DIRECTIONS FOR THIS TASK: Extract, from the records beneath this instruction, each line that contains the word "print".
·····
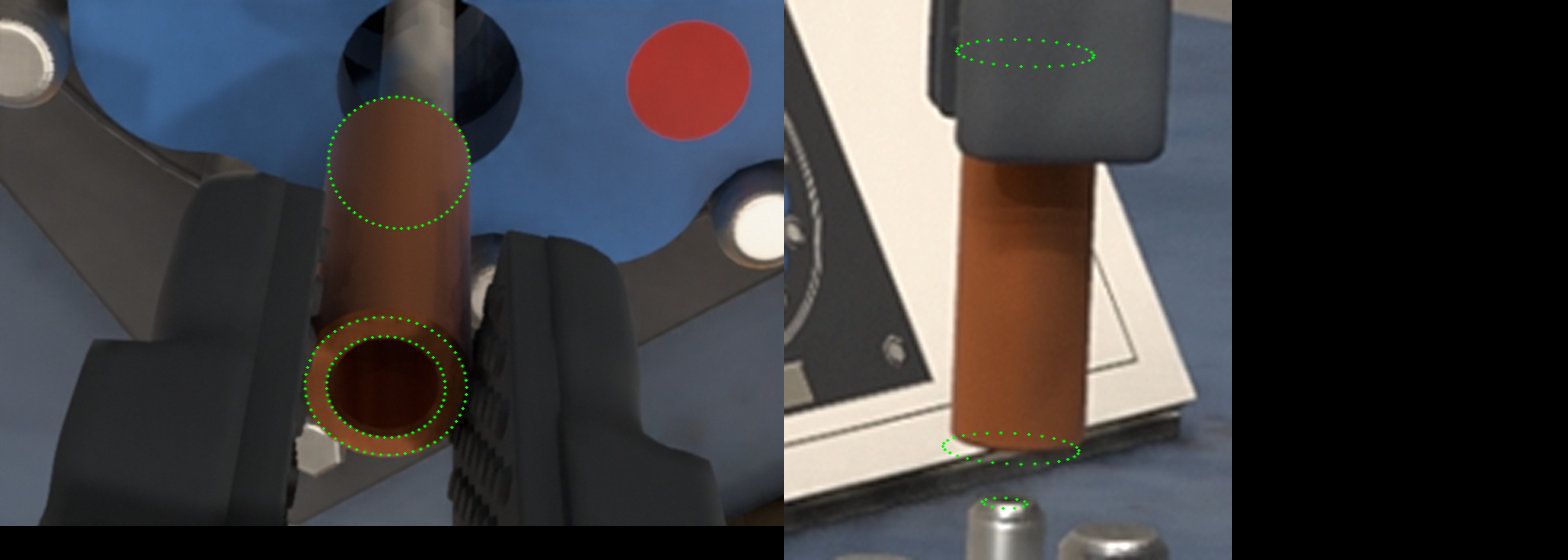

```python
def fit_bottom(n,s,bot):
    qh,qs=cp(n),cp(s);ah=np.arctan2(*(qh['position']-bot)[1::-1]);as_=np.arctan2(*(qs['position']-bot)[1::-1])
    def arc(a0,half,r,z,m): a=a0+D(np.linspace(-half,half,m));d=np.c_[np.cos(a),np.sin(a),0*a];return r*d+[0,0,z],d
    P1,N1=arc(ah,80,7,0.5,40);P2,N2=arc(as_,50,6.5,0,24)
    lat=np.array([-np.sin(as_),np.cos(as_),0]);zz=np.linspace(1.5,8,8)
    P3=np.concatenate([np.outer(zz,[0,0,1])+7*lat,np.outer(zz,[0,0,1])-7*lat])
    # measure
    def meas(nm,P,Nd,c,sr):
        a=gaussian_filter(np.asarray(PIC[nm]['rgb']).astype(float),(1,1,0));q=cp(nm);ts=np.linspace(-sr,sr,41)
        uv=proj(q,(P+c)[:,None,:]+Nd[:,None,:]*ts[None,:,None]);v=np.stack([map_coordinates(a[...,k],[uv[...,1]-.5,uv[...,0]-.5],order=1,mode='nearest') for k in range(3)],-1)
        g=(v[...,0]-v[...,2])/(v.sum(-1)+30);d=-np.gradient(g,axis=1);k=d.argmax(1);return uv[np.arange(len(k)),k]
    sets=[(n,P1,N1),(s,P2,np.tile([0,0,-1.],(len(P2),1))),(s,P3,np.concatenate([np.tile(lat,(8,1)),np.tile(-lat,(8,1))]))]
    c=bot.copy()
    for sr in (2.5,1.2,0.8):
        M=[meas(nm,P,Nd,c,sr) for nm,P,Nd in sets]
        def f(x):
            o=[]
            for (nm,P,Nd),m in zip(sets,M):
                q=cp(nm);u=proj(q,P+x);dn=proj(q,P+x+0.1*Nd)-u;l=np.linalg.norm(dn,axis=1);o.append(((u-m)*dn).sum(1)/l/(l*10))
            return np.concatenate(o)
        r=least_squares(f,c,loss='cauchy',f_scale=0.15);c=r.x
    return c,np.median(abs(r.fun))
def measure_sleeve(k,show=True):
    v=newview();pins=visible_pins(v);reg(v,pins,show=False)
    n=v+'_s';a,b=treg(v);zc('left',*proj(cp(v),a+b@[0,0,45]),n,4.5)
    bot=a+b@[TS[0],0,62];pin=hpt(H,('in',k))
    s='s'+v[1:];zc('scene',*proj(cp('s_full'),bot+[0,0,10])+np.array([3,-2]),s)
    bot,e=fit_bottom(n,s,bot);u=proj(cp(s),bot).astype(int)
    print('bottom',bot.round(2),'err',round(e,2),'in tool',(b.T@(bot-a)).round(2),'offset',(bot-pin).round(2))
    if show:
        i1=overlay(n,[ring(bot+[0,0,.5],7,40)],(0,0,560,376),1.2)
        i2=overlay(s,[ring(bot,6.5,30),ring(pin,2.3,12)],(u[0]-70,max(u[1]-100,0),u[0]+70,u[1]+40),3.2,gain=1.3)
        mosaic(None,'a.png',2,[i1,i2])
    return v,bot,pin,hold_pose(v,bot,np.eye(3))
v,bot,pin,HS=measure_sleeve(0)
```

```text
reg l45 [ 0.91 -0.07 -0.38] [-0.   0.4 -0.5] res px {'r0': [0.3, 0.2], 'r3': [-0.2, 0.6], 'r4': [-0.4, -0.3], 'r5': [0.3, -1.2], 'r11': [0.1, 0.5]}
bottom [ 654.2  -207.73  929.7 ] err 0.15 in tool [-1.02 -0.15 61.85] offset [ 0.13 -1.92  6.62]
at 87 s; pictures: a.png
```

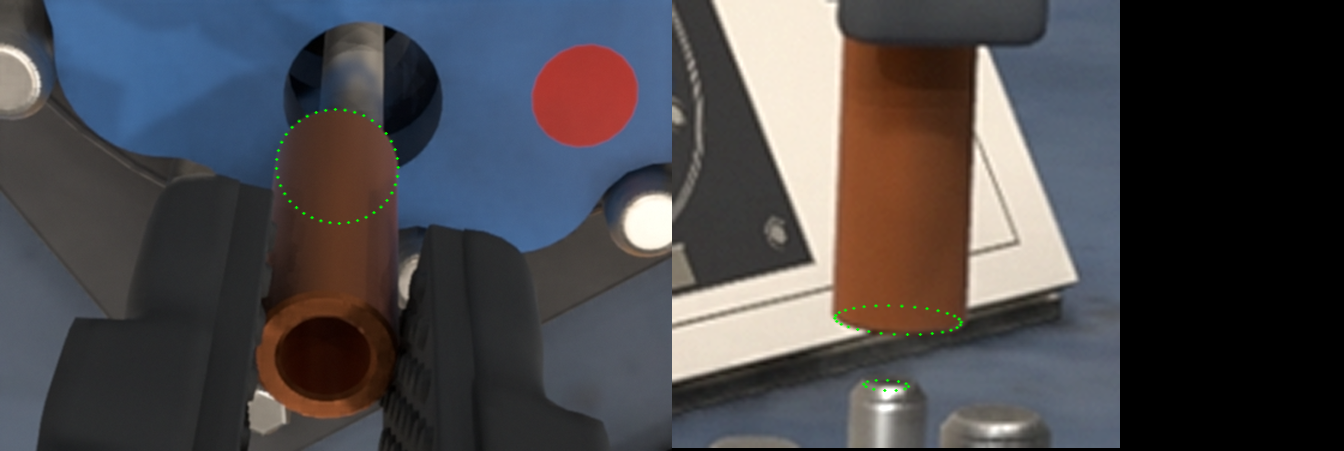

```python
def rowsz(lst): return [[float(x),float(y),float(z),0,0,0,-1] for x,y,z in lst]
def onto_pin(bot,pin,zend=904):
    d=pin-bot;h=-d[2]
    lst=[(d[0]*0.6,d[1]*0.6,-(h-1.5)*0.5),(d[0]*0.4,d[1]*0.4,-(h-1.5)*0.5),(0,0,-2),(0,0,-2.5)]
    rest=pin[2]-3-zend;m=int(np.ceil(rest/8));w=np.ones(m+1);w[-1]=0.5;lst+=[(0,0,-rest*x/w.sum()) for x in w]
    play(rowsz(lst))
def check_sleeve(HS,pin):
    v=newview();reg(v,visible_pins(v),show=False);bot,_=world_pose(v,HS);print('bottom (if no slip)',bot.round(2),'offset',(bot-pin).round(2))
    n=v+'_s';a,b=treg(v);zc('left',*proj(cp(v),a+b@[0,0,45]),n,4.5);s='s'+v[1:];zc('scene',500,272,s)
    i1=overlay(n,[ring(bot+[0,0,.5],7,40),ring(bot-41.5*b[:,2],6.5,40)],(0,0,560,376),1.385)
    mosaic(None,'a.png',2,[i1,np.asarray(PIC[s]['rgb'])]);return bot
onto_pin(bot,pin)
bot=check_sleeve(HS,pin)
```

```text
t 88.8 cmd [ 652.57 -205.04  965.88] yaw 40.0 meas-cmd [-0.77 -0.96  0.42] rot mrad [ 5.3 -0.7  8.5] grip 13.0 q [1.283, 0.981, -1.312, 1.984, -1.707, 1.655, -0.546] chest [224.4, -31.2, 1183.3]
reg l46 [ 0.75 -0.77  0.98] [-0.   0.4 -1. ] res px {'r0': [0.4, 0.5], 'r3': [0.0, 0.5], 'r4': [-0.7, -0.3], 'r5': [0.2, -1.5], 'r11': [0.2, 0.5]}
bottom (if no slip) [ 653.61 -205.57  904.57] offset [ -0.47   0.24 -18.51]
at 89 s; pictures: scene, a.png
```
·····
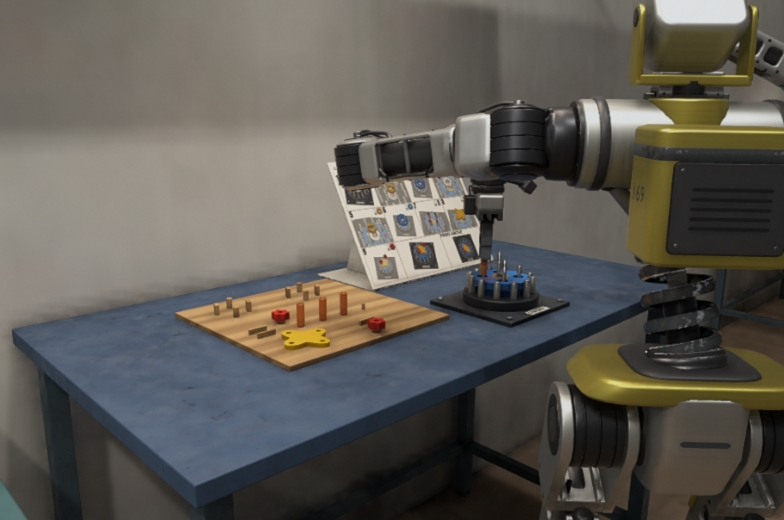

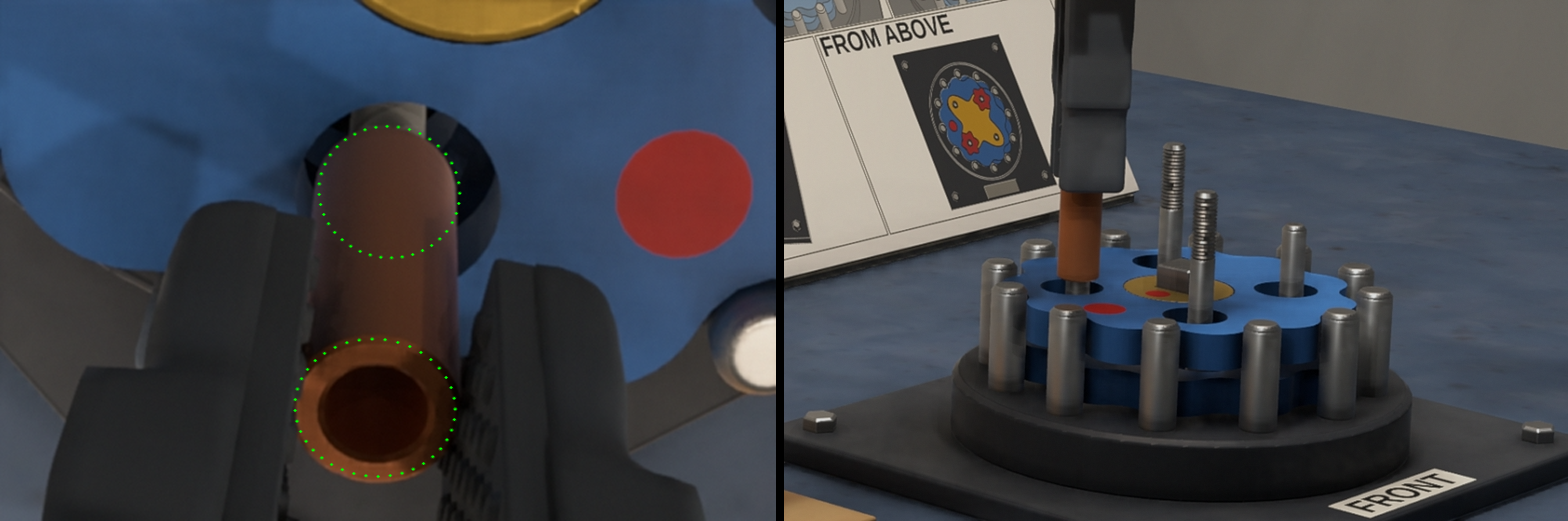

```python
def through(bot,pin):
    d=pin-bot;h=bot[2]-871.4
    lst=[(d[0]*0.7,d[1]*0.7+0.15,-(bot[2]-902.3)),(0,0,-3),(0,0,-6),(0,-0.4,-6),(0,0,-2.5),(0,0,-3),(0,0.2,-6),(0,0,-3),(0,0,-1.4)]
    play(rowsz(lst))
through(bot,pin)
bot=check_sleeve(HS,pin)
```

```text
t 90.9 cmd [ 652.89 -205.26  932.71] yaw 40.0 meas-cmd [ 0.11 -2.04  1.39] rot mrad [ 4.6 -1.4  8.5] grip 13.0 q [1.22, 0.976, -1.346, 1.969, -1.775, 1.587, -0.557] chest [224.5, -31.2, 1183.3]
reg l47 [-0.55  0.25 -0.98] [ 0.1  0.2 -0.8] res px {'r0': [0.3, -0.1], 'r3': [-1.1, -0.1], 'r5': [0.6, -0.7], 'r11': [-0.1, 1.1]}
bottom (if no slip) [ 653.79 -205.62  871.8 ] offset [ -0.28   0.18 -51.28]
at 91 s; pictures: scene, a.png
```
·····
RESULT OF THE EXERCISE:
    print('bottom',bot.round(2),'err',round(e,2),'in tool',(b.T@(bot-a)).round(2),'offset',(bot-pin).round(2))
    v=newview();reg(v,visible_pins(v),show=False);bot,_=world_pose(v,HS);print('bottom (if no slip)',bot.round(2),'offset',(bot-pin).round(2))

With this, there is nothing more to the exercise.